Monash Centre for Health Research and Implementation, School of Public Health and Preventive Medicine, Monash University, Melbourne, Australia.
School of Population Health, University of Auckland, Auckland, New Zealand.
Nutr Rev. 2018 May 1;76(5):380-394. doi: 10.1093/nutrit/nux077.
Vitamin D has been proposed to have anti-inflammatory properties; however, the effect of vitamin D supplementation on inflammation in type 2 diabetes has not been established.
The aim of this systematic review and meta-analysis was to examine the effect of vitamin D supplementation on inflammatory markers in patients with type 2 diabetes and to identify relevant gaps in knowledge.
MEDLINE, CINAHL, Embase, and EBM Reviews were searched systematically from inception to January 25, 2017.
Randomized controlled trials (RCTs) investigating the effects of vitamin D supplementation (any form, route, and duration, and with any cosupplementation) compared with placebo or usual care on inflammatory markers in patients with type 2 diabetes were selected.
Study and sample characteristics and aggregate outcome data were extracted, risk of bias was determined, and quality of evidence was assessed using the Grading of Recommendations, Assessment, Development, and Evaluation (GRADE) approach.
Twenty-eight RCTs were included, 20 of which had data available for pooling.
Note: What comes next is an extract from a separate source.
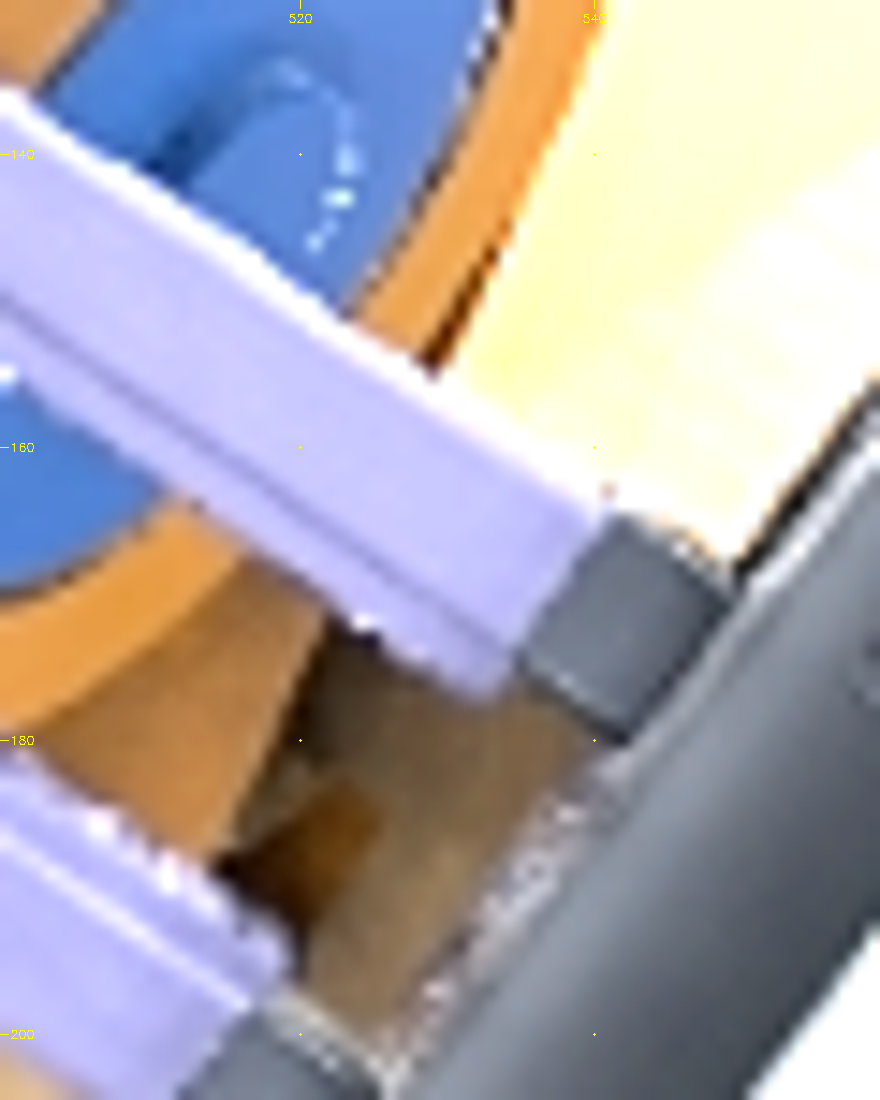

In meta-analyses of 20 RCTs (n = 1270 participants), vitamin D-supplemented groups had lower levels of C-reactive protein (standardized mean difference [SMD] -0.23; 95%CI, -0.37 to -0.09; P = 0.002) and tumor necrosis factor α (SMD -0.49; 95%CI, -0.84 to -0.15; P = 0.005), a lower erythrocyte sedimentation rate (SMD -0.47; 95%CI, -0.89 to -0.05; P = 0.03), and higher levels of leptin (SMD 0.42; 95%CI, 0.04-0.81; P = 0.03) compared with control groups. No differences were observed for adiponectin, interleukin 6, or E-selectin (all P > 0.05). In meta-regression and subgroup analyses, age, sex, body mass index, duration of diabetes, baseline vitamin D status, and dose and duration of supplementation did not alter the results.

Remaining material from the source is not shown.